The first president of Iran after its 1979 revolution, Abol Hassan Bani-Sadr, has added his voice to the growing chorus calling for regime change in Iran. Bani-Sadr said in an interview that “We would also like the regime to be replaced by a democratic system. However, the position of the west with regards to the current regime is not clear.” He complained that “From my perspective the west needs to be unambiguous about its wants and wishes so that the Iranian people are reassured that it is not looking for an Iranian regime dominated by foreign powers.”
This is not the first time Bani-Sadr, who long has been in exile in France, has expressed hope for the fall of Iran’s thuggish regime. Last summer he wrote an op-ed in the New York Times comparing the popular revolt against the regime to the 1979 revolution.
But Bani-Sadr’s plea for a clear and unambiguous message from the United States has fallen on deaf ears. The Obama Administration remains open to a nuclear deal with the regime. And it continues to look for other forms of “engagement.” Monday, a prominent U.S. official indicated that he is happy to work with Iran’s ruthless regime on drug-smuggling issues. U.S. envoy Glyn Davies said that he had met with Iranian diplomat Ali Asghar Soltanieh, who not only represents Iran on nuclear matters but is the current chairman of the U.N. Commission on Narcotic Drugs. Davies said, “We are very happy to work with the chair even if he is from a country which we have differences with.”
Never mind that Iran’s surrogate in Lebanon, the Hezbollah terrorist group, has been involved in smuggling drugs into Israel and into the United States through Mexico. No wonder that Bani-Sadr has difficulty in understanding U.S. policy regarding Iran.
The Director General of the International Atomic Energy Agency today warned that he cannot confirm that all of Iran’s nuclear activities are for civilian purposes.
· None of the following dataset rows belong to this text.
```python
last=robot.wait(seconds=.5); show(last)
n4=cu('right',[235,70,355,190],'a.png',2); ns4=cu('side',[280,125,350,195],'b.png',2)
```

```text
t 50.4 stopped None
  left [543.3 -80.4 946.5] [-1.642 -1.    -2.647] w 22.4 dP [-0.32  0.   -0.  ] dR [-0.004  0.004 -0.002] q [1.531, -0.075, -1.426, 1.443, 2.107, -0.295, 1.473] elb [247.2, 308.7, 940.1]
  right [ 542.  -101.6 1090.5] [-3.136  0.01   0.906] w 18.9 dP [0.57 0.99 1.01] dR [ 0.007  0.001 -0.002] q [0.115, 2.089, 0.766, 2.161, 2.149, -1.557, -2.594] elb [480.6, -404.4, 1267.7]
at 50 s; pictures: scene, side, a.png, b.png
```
IAEA chief Yukiya Amano told the IAEA Board of Governors, which is meeting in Geneva Switzerland, that “we cannot confirm that all nuclear material in Iran is in peaceful activities because Iran has not provided the agency with the necessary co-operation.” His statement is a slightly softer indictment of Iran’s nuclear defiance than a confidential IAEA report leaked last week that indicated that the U.N. agency had “concerns about the possible existence in Iran of past or current undisclosed activities related to the development of a nuclear payload for a missile.”
Amano’s statement will add momentum to calls for stronger sanctions against Iran at the U.N. Security Council, where the United States, Britain, France and Germany are pressing Russia and China to sign off on another sanctions resolution against Iran. Although Moscow has opposed calls for new sanctions in the past, Russian President Dmitry Medvedev today indicated that Russia may be willing to consider a new round of sanctions.
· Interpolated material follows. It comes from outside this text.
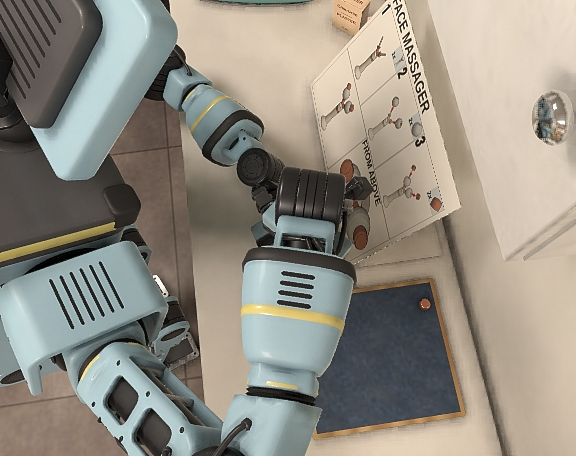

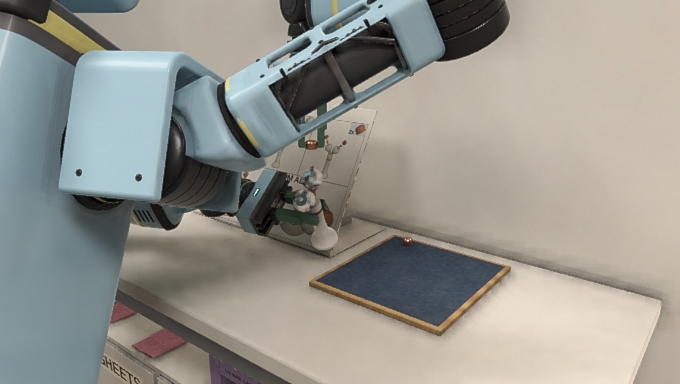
But persuading Moscow and Beijing to accede to effective sanctions will require strong American leadership. Unfortunately, the White House has fallen short on the sanctions issue, losing an entire year before pushing for another resolution. Moreover, the State Department has sought to indefinitely postpone gasoline sanctions passed by bipartisan landslide votes in both the House and Senate over the Obama Administration’s objections. This sends exactly the wrong signal about getting serious about penalizing Iran for its nuclear defiance.
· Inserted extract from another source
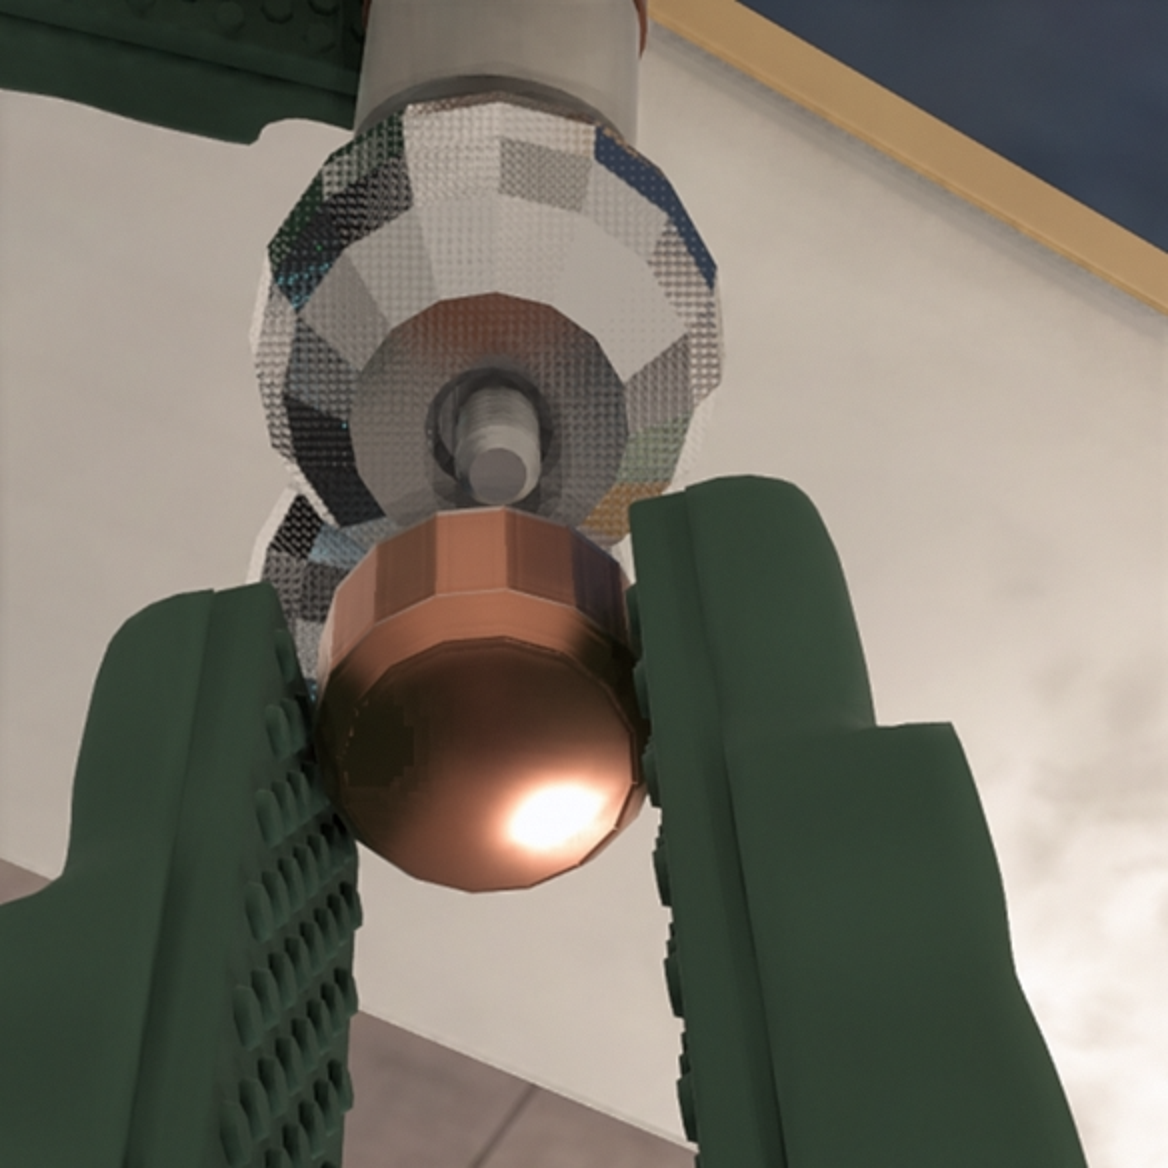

The long-overdue push for a fourth round of U.N. Security Council sanctions has been aided by Iran’s rejection of a nuclear deal brokered by the IAEA to move most of Iran’s stockpile of low enriched uranium out of the country in return for fuel for a nuclear research reactor in Tehran.
The push for sanctions also has been aided by the replacement of the IAEA’s longtime Director General Mohamed Elbaradei by Amano in December. Amano has been much more forthright in detailing Iran’s continued failure to cooperate on nuclear issues, in contrast to ElBaradei who often seemed more interested in criticizing the West than carrying out his duties regarding Iran’s suspected nuclear weapons activities. After leaving the U.N. agency that he politicized to carry out his own agenda, Elbaradei now has returned to Egypt where he hopes to exploit his anti-western notoriety to launch a political career. This is a worrisome development for Egypt, but a net gain for the IAEA.